The actual period of direct rivalry between the two races was relatively brief, with Chantilly-based trainers heading to Epsom in the immediate post-war era to land the spoils with horses such as Galcador (trained by Charles Semblat); Phil Drake and Relko (both Francois Mathet); Lavandin (Alec Head); and, the greatest of them all, Sea Bird (Etienne Pollet).
Challengers in the opposite direction were even slower to emerge, with the David O'Brien-trained Assert the first to triumph from Ireland or Britain as late as 1982.
Then in 2005 France Galop elected to shorten the race by a furlong and a half in an attempt to lure the Classic generation of milers.
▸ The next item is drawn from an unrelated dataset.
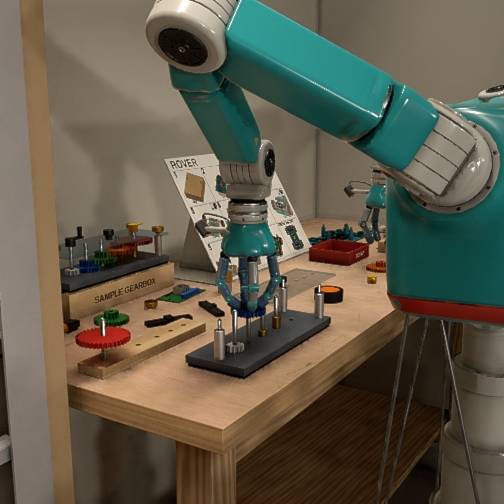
Since then the Jockey Club has become a different kind of challenge and offers British and Irish trainers a genuine alternative with colts they fear may not have the requisite resolution for the Derby over a trip still referred to by French professionals as the "distance classique".
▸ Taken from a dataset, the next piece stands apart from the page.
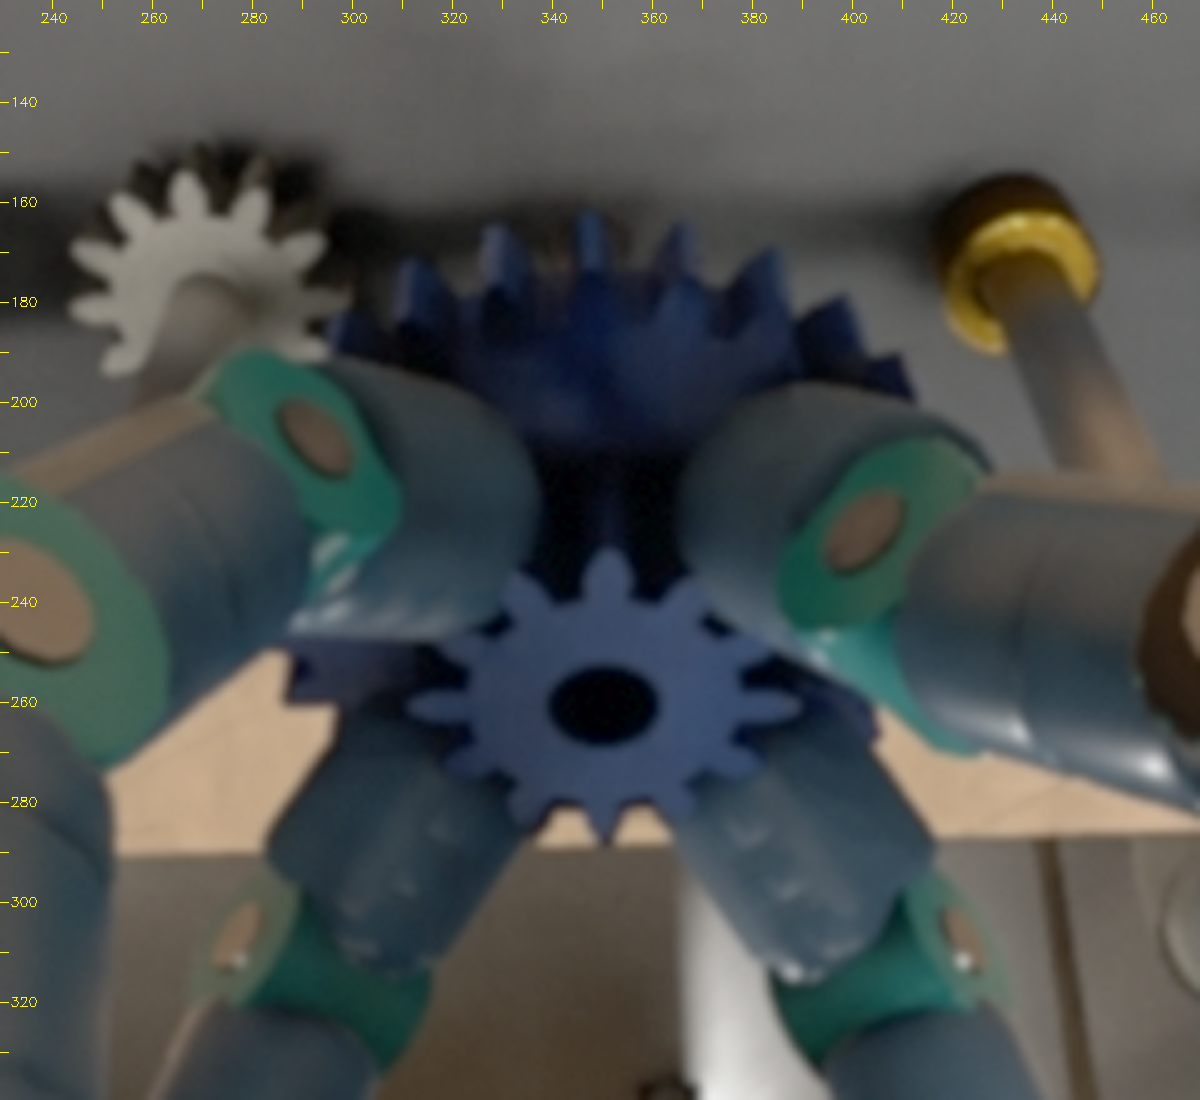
The French still love the Derby and I know at least one senior official who, despite the near universal clash of dates, religiously drives himself from Paris to Epsom and back on Saturday in order to be home for the Jockey Club on Sunday.
This year's edition carries plenty of promise and there is no need for feelings of guilt and betrayal: you can embrace what promises to be a Prix du Jockey Club to savour without feeling you are cheating on the Derby.
Brametot the best three-year-old in Europe?
When Al Shaqab bought a half share in Brametot in the week before his Poule d'Essai des Poulians triumph, they were investing in a horse who had given the impression that he was getting by over a mile on class and that Deauville could be his last start at that trip, win lose or draw.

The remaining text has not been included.